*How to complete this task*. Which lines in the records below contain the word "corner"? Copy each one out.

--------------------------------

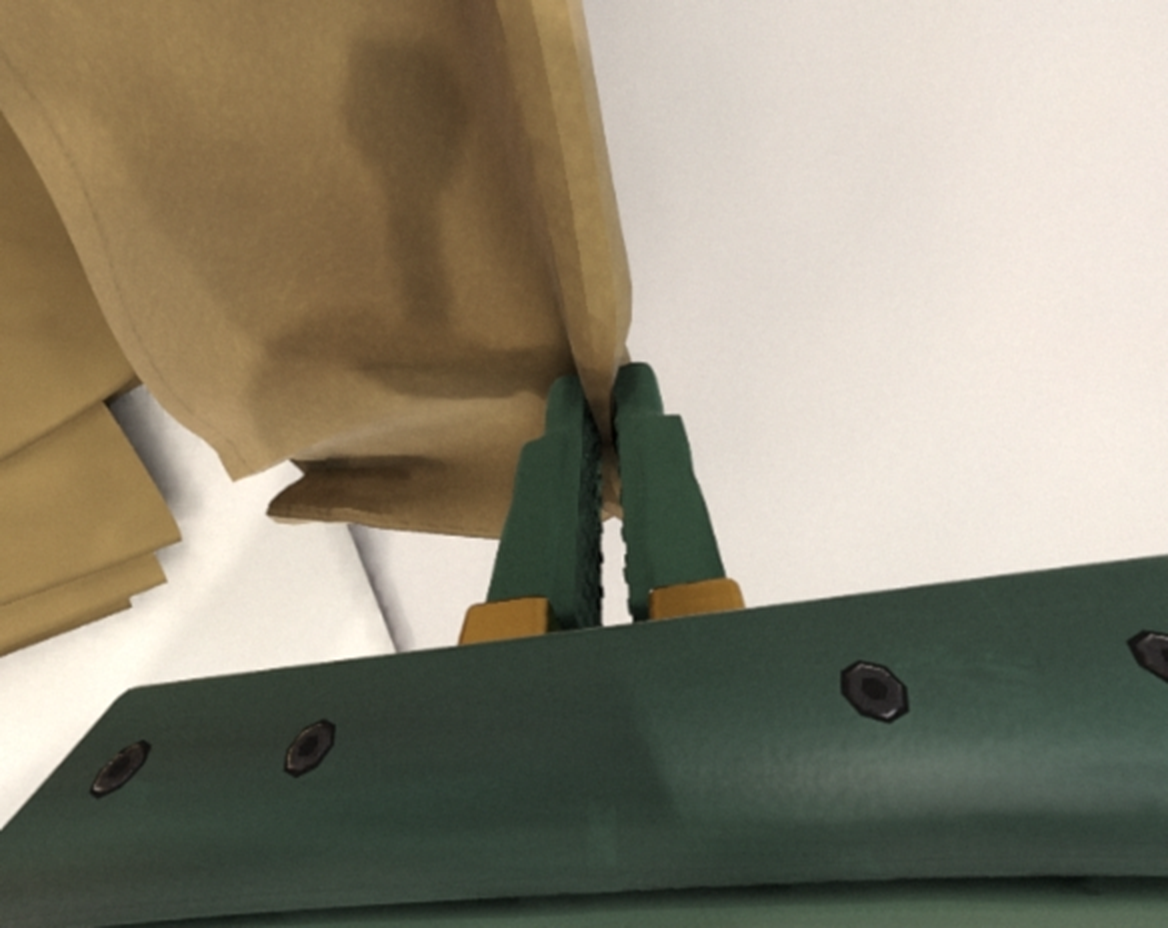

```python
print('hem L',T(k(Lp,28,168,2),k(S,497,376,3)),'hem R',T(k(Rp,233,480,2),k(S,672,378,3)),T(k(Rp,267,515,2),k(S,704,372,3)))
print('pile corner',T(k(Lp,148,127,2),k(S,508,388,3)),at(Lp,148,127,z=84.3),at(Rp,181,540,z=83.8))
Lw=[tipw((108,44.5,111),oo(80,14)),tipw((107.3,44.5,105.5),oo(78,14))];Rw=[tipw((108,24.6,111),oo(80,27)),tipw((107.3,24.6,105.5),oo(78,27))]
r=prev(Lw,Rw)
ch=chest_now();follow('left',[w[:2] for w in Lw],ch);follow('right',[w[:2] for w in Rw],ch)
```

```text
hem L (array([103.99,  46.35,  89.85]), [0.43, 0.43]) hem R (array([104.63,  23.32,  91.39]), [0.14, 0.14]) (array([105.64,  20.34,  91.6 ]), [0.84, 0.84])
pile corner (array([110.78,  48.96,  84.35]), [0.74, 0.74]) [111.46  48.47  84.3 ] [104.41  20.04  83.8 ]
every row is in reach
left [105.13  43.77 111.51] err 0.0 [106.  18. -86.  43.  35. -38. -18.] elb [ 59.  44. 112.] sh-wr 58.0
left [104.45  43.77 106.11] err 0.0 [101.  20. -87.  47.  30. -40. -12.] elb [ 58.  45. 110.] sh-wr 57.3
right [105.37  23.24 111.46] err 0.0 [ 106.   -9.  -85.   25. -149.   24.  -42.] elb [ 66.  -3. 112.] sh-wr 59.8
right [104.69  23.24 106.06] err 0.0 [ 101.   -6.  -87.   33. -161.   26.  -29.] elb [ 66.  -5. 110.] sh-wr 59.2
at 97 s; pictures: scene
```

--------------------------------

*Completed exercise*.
print('pile corner',T(k(Lp,148,127,2),k(S,508,388,3)),at(Lp,148,127,z=84.3),at(Rp,181,540,z=83.8))
pile corner (array([110.78,  48.96,  84.35]), [0.74, 0.74]) [111.46  48.47  84.3 ] [104.41  20.04  83.8 ]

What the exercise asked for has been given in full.